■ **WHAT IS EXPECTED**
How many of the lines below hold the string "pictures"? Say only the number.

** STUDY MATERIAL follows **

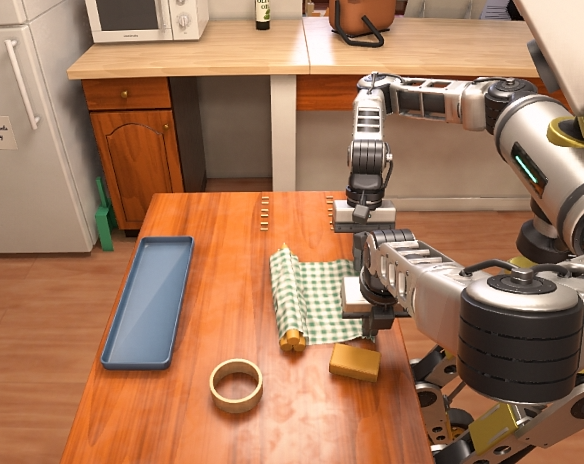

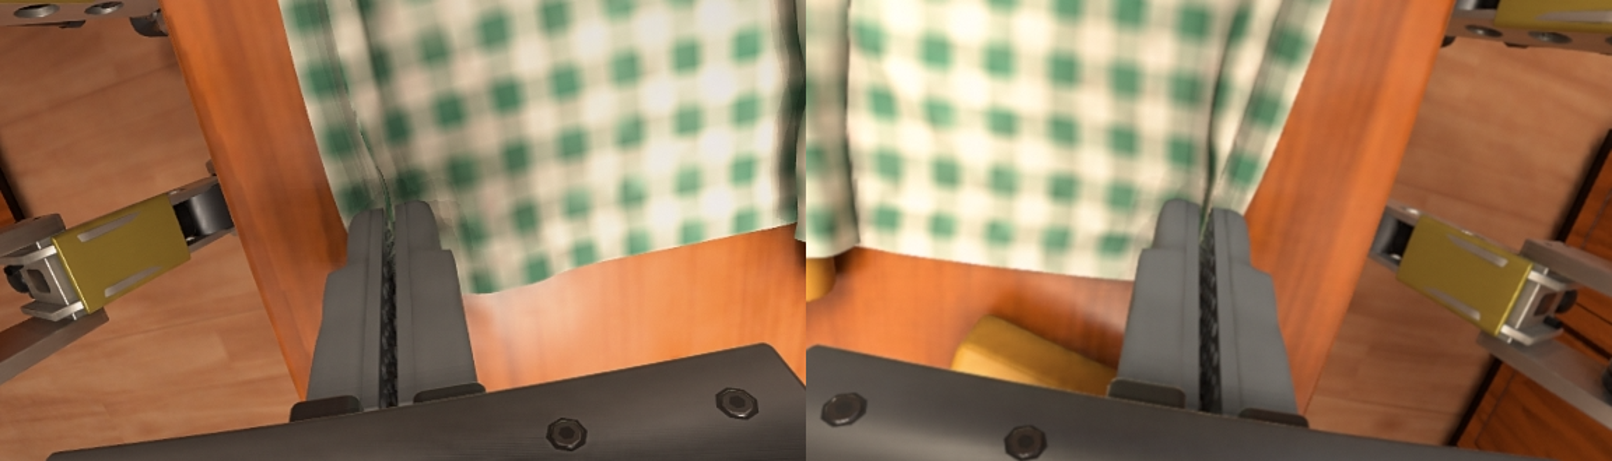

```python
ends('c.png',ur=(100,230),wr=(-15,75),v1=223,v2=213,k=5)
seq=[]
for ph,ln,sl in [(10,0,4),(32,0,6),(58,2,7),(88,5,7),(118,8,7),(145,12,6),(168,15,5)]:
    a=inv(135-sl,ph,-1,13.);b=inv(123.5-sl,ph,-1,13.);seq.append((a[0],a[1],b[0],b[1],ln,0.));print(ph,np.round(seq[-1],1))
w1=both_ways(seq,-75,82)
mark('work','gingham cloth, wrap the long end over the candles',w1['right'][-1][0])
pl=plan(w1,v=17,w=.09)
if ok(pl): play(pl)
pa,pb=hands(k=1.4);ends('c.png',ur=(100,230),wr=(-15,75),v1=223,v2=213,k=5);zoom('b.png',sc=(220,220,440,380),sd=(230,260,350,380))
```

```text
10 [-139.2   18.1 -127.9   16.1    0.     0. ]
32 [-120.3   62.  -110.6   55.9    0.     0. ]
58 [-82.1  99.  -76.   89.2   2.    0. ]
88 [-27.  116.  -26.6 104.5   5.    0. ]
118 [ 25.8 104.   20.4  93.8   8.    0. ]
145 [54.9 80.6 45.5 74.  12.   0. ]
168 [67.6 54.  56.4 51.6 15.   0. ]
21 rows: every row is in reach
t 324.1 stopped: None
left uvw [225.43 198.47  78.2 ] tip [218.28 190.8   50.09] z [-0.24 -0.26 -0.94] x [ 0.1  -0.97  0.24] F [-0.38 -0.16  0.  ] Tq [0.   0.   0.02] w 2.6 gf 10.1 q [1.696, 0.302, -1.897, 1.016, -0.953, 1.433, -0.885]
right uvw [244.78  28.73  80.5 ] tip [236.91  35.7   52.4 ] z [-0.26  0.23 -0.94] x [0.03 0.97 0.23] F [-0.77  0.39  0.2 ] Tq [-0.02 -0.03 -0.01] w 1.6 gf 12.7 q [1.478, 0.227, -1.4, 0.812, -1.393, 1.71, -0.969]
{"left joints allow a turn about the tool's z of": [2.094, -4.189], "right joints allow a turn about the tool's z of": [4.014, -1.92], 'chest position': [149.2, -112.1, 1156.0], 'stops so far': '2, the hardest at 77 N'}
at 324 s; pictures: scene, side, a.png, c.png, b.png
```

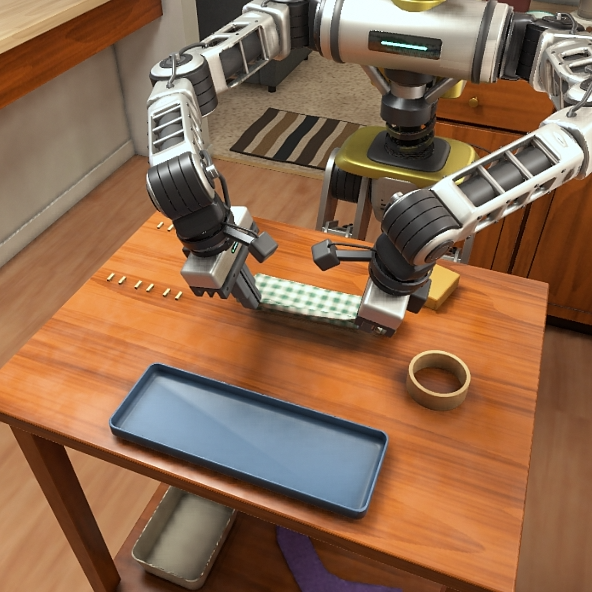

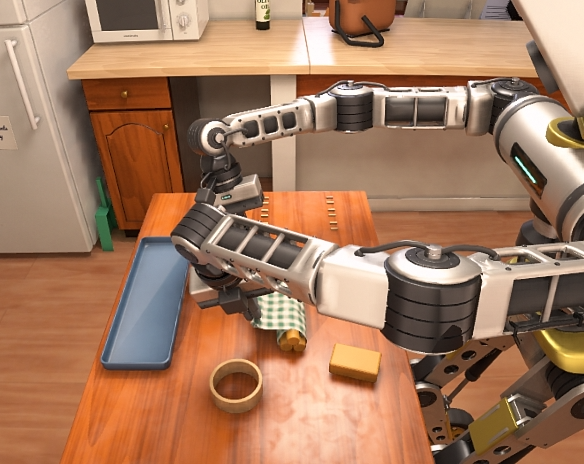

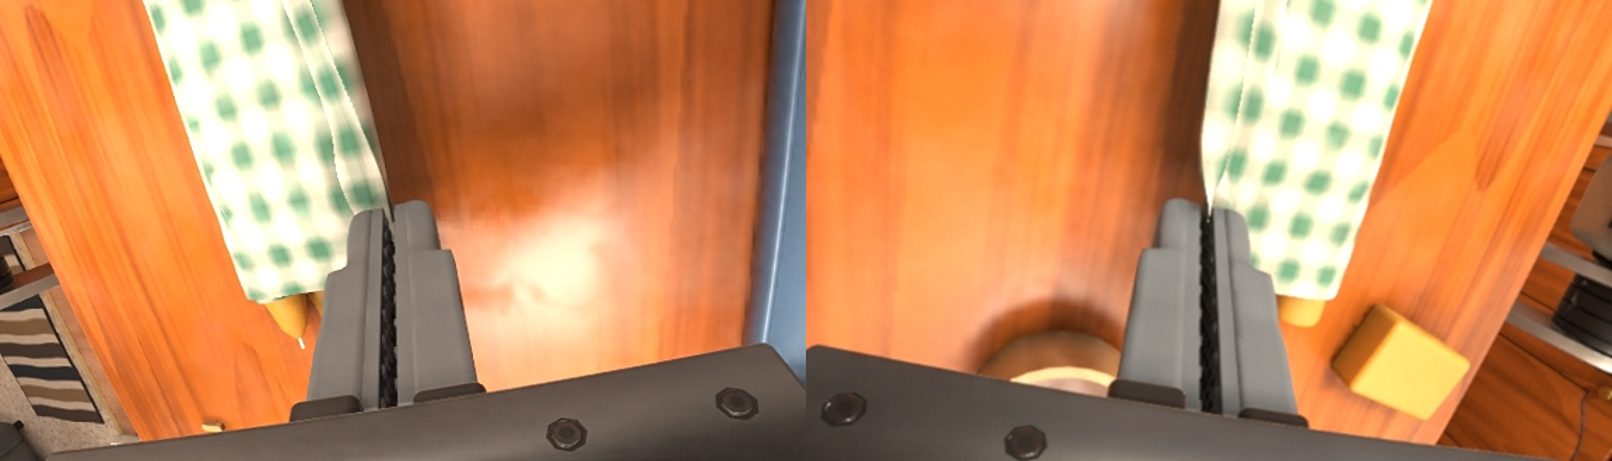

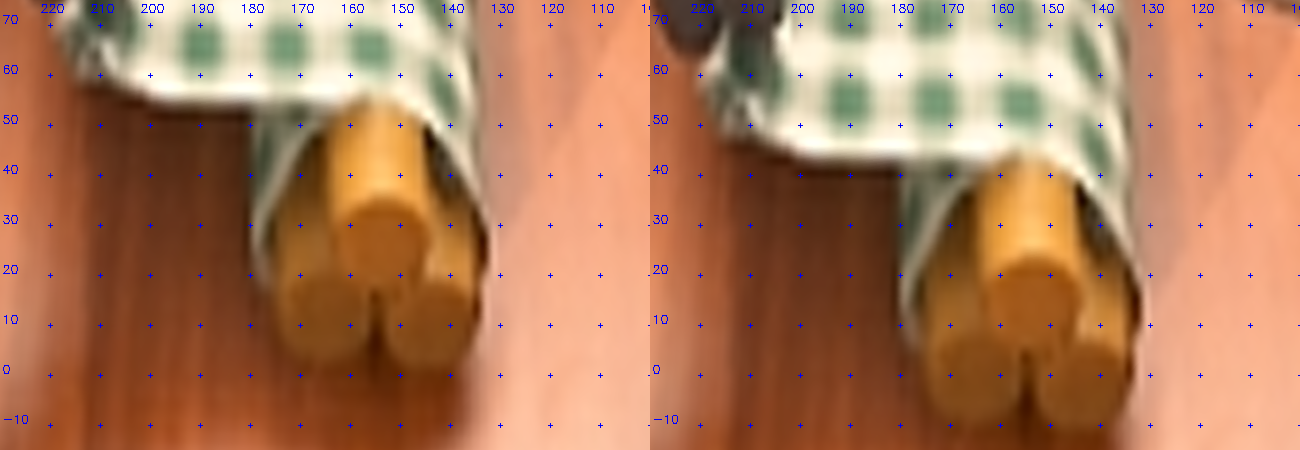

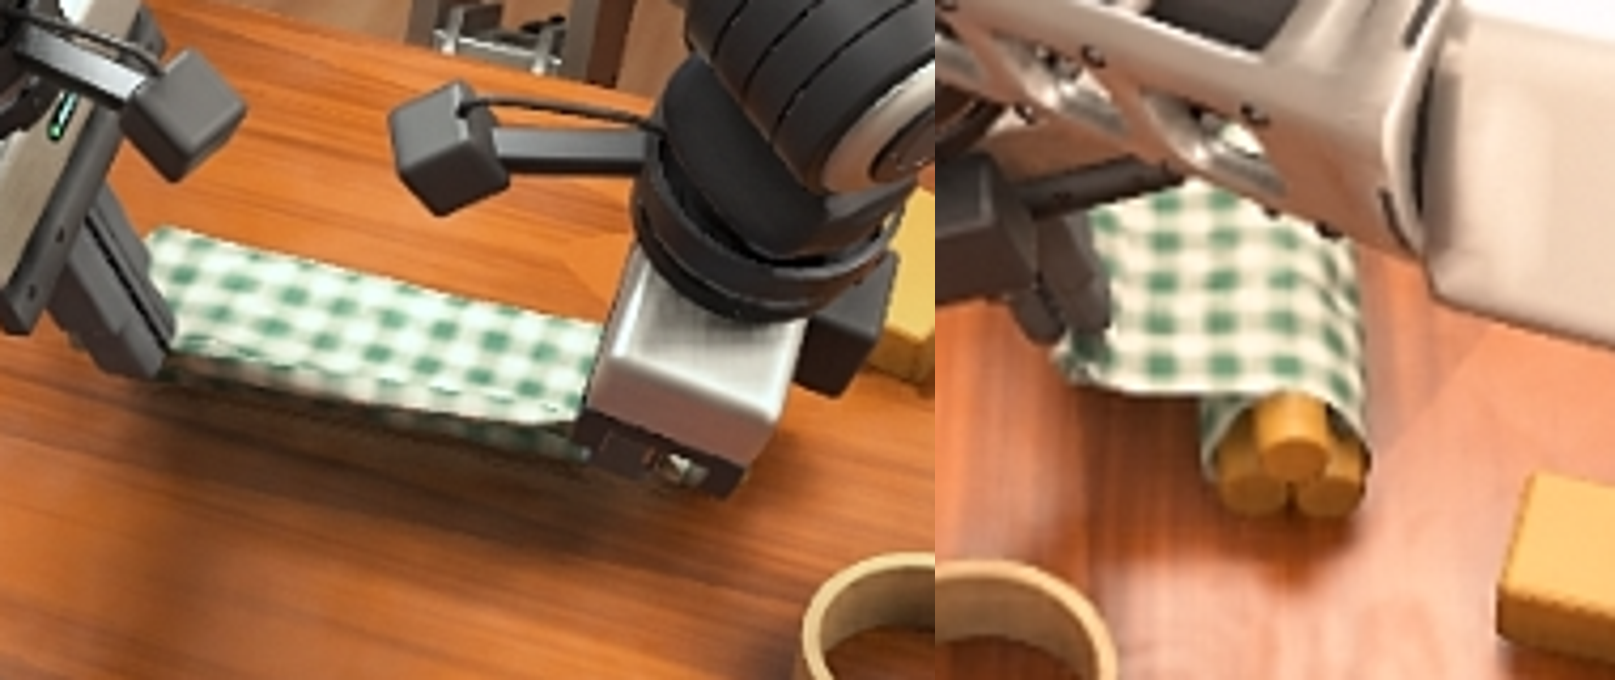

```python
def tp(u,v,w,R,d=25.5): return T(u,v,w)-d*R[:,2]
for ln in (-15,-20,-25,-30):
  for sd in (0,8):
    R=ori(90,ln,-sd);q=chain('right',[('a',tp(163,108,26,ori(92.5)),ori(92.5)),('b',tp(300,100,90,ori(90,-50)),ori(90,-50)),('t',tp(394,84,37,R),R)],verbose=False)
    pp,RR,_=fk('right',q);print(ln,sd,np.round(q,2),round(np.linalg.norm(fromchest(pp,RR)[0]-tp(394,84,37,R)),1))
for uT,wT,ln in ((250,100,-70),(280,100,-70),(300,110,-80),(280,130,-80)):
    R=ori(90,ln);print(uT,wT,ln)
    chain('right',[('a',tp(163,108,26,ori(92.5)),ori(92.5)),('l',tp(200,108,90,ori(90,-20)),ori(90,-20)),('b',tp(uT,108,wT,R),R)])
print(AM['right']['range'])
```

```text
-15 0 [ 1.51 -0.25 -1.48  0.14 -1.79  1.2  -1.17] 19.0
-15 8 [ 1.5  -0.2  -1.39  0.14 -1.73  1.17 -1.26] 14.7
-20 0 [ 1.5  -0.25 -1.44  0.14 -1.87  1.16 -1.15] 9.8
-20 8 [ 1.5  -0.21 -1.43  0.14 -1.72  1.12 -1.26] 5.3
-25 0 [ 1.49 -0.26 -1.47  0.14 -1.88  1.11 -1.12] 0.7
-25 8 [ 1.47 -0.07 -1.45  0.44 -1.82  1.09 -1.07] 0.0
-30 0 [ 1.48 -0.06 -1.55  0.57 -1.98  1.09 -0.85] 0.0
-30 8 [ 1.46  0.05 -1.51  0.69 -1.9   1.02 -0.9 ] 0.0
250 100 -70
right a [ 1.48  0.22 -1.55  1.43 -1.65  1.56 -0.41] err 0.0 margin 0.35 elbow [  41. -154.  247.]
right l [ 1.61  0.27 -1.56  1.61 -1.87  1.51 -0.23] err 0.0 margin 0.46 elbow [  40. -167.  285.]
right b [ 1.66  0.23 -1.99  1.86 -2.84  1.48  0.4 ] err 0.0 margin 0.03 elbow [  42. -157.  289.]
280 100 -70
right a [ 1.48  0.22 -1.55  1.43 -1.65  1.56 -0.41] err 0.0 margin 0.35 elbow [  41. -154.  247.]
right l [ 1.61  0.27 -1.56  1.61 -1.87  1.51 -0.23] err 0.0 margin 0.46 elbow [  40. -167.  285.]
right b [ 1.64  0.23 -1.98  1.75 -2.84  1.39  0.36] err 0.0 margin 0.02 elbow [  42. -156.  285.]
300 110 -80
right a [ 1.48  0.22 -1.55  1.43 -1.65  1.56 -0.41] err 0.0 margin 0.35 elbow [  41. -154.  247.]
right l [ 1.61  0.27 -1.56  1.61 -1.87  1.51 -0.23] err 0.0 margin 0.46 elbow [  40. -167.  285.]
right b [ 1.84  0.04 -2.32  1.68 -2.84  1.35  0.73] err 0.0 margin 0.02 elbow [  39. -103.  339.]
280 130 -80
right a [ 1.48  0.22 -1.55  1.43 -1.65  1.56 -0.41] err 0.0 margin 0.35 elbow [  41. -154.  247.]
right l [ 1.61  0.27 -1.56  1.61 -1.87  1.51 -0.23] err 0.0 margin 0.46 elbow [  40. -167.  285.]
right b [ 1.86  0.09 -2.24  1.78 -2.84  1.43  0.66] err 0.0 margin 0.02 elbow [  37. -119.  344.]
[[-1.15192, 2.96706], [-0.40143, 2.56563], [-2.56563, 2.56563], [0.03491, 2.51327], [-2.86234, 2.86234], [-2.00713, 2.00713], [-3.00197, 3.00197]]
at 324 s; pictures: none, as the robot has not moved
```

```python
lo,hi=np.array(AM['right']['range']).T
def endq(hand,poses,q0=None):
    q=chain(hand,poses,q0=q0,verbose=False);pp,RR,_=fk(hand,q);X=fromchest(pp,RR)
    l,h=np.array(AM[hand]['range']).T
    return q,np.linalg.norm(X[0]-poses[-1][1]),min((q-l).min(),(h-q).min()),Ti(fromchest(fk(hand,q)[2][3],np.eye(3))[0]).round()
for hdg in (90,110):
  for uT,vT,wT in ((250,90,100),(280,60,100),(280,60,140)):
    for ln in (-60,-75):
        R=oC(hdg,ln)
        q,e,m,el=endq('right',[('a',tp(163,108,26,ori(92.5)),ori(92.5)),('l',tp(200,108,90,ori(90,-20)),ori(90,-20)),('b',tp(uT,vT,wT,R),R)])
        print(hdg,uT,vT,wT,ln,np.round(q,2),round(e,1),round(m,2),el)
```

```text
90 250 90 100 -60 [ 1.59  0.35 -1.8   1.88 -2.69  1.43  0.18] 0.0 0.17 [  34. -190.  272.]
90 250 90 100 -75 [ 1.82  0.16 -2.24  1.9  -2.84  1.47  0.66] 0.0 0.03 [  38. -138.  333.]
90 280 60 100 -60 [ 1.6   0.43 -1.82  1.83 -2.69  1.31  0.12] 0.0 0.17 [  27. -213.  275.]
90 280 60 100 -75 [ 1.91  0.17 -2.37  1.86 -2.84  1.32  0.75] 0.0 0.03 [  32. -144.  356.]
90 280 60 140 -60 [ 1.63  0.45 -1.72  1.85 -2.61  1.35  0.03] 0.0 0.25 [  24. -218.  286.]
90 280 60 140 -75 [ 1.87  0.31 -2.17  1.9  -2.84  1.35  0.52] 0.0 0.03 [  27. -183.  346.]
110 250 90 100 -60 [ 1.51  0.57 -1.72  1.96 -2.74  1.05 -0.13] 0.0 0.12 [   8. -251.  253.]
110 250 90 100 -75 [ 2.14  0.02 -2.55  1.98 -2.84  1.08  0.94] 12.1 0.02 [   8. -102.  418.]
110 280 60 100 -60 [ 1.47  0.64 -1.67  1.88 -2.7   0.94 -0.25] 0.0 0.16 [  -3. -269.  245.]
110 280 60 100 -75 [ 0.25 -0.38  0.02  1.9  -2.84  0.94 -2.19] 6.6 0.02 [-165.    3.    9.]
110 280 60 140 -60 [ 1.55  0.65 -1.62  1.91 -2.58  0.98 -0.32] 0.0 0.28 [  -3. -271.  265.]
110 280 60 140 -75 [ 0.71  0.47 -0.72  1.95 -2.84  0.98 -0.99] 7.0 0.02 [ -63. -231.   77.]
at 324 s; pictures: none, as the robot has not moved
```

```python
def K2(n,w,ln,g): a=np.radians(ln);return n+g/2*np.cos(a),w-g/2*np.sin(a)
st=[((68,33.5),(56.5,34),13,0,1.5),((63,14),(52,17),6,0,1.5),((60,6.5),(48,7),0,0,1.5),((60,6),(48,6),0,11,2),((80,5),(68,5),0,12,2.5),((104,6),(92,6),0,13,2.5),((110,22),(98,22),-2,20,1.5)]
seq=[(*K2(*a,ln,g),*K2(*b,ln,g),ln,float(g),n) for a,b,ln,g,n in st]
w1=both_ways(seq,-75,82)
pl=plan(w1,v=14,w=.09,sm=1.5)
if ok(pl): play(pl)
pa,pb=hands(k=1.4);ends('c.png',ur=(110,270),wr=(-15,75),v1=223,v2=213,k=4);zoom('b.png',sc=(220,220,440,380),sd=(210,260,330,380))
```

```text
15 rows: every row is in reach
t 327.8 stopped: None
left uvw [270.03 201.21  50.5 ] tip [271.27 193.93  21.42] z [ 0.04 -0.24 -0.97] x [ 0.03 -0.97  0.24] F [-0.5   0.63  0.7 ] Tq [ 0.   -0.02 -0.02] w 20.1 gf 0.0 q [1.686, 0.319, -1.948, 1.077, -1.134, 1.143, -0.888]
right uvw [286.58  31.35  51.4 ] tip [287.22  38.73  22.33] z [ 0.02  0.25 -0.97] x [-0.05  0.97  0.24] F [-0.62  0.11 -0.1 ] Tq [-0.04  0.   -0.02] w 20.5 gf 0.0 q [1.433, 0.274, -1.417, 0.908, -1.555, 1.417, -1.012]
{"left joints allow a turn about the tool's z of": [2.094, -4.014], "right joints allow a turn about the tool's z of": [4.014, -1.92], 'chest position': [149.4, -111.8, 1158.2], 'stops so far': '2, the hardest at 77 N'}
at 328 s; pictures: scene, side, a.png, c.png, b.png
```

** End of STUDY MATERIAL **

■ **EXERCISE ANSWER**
4